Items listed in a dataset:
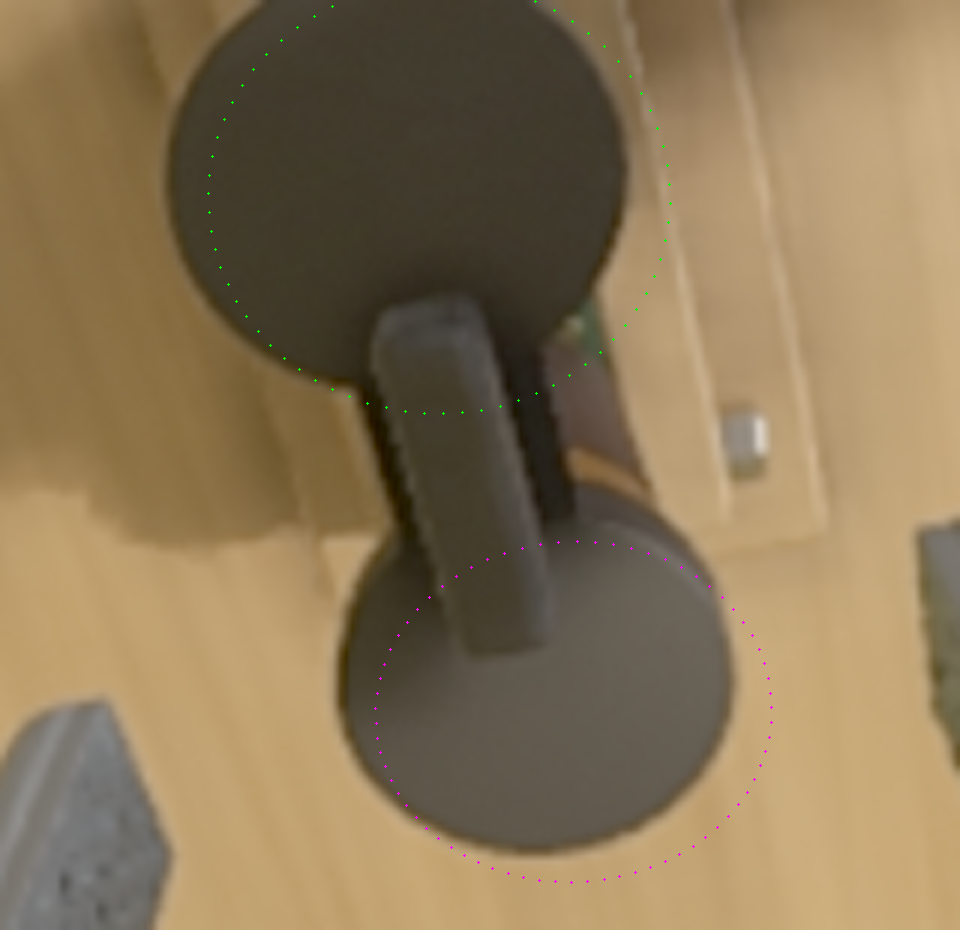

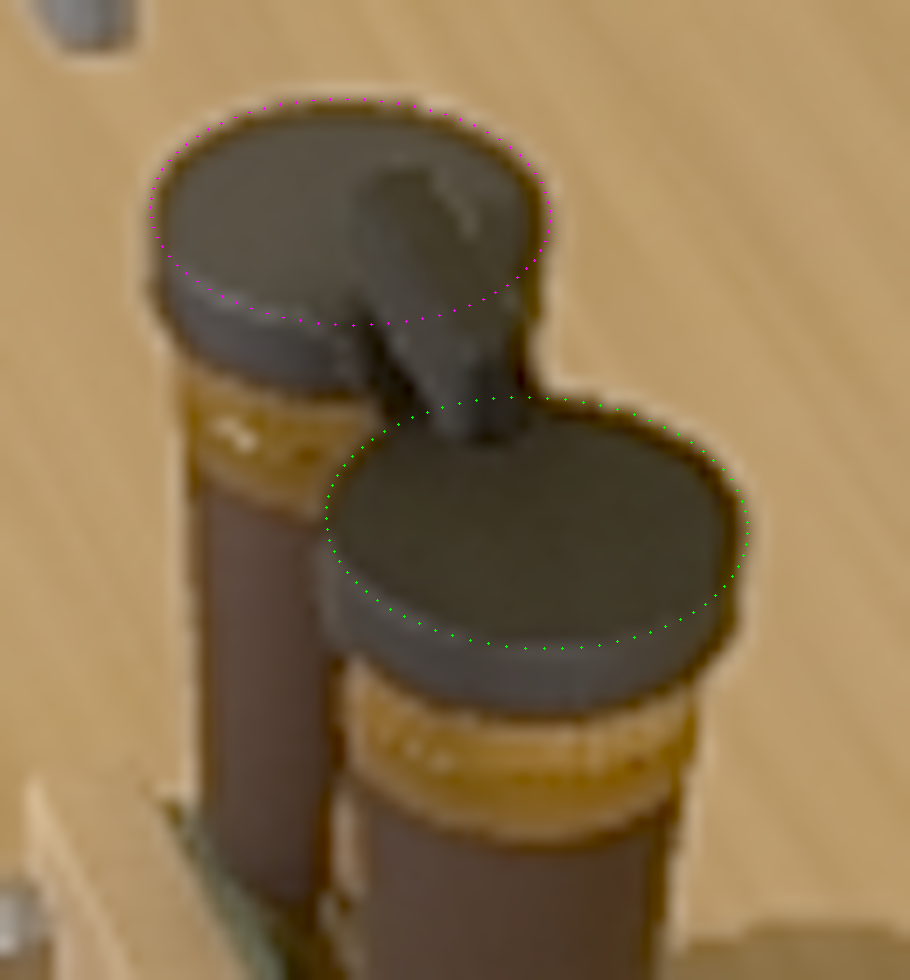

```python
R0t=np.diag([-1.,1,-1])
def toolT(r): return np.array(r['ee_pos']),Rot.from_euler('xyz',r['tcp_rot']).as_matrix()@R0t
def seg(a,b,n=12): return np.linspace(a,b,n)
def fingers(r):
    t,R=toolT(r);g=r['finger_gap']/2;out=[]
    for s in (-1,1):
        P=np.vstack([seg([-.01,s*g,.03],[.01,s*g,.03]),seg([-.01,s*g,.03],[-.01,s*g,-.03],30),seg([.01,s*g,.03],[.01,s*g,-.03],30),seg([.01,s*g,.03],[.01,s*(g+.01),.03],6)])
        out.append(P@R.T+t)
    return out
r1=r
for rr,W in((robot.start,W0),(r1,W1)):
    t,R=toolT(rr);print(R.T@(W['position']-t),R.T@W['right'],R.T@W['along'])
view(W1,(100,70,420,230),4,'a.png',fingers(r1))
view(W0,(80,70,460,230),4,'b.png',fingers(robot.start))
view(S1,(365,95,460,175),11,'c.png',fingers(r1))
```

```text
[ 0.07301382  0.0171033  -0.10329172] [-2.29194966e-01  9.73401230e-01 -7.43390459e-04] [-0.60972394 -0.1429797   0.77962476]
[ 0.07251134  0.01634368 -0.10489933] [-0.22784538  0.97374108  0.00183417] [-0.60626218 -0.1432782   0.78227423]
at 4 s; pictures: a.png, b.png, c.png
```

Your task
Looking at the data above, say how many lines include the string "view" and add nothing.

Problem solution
3